Investing.com - The pound strengthened over the dollar on Tuesday after disappointing numbers out of the U.S. housing sector hit the wire and weakened the greenback and gave investors room to shrug off soft U.K. inflation data.
In U.S. trading on Tuesday, GBP/USD was up 0.55% at 1.5723, up from a session low of 1.5614 and off a high of 1.5785.
Cable was likely to find support at 1.5599, Monday's low, and resistance at 1.5828, the high from Nov. 27.
U.S. housing starts fell unexpectedly last month, official data showed on Tuesday.
The Census Bureau reported earlier that the number of housing starts fell to 1.028 million units from 1.045 million in the preceding month whose figure was revised up from 1.009 million.
Analysts had expected the number of housing starts to rise to 1.030 million last month.
Building permits took a similar turn for the worse.
The Census Bureau reported that the number of building permits issued in November fell to 1.035 million from 1.080 million in the preceding month .
Analysts were expecting the number of building permits issued to fall to 1.060 million last month.
While a broader analysis of the U.S. housing sector still points to recovery, setbacks such as Tuesday's reports softened the greenback, namely as investors jumped to the sidelines to await the Federal Reserve's statement on monetary policy and interest rates due out on Wednesday.
Meanwhile across the Atlantic, the U.K. Office for National Statistics said the annual rate of consumer price inflation slowed to 1.0% last month from 1.3% in November.
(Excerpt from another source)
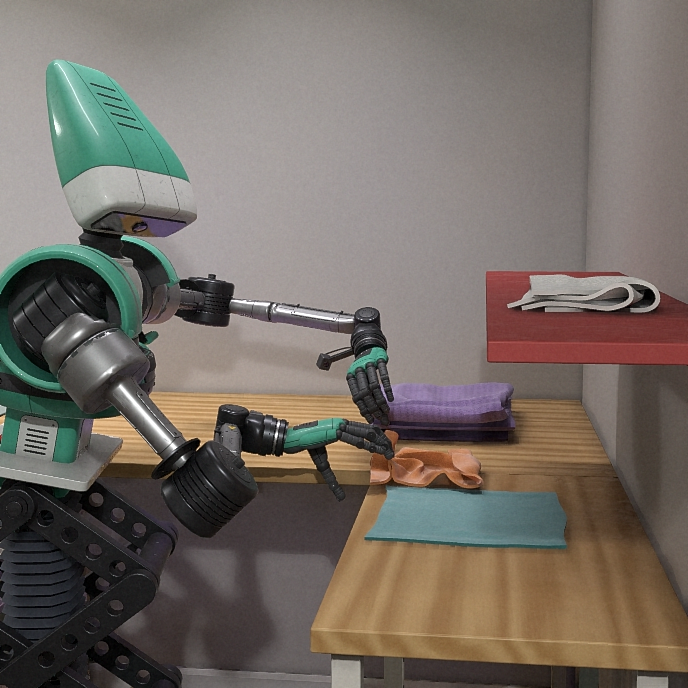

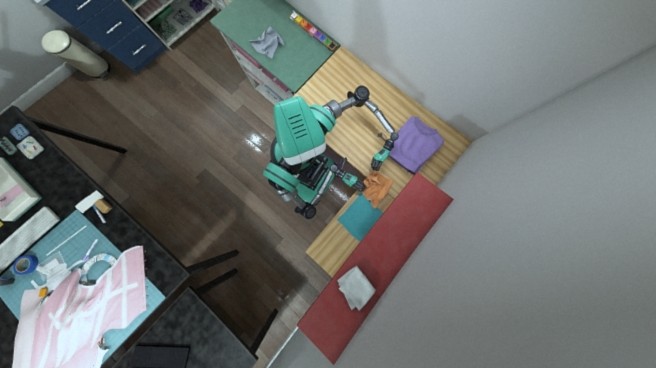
It was the lowest rate of inflation since September of 2002 and came in below forecasts for a 1.2% reading.
Consumer prices fell 0.3% on a month-over-month basis after a 0.1% increase in October, missing market calls for an unchanged reading.
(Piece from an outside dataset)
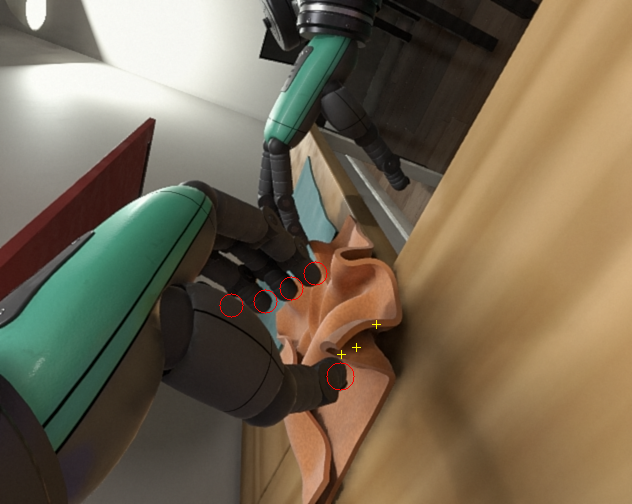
Core CPI, which excludes food, energy, alcohol, and tobacco costs rose 1.2% last month, down from 1.5% in October. Economists had expected an unchanged reading.
The report also showed that the U.K. house prices index rose just 10.4% last month, down from 12.1% in October.
Elsewhere, sterling was up against the euro, with EUR/GBP down 0.11% at 0.7944, and up against the yen, with GBP/JPY up 0.25% at 184.71.
On Wednesday, expect markets to move on the Federal Reserve's statement on monetary policy and interest rates.
Elsewhere, the U.S. is to release data on consumer inflation and the current account.
The U.K. is to release data on the change in the number of people employed, the unemployment rate and average earnings. In addition, the BoE is to publish the minutes of its latest policy meeting.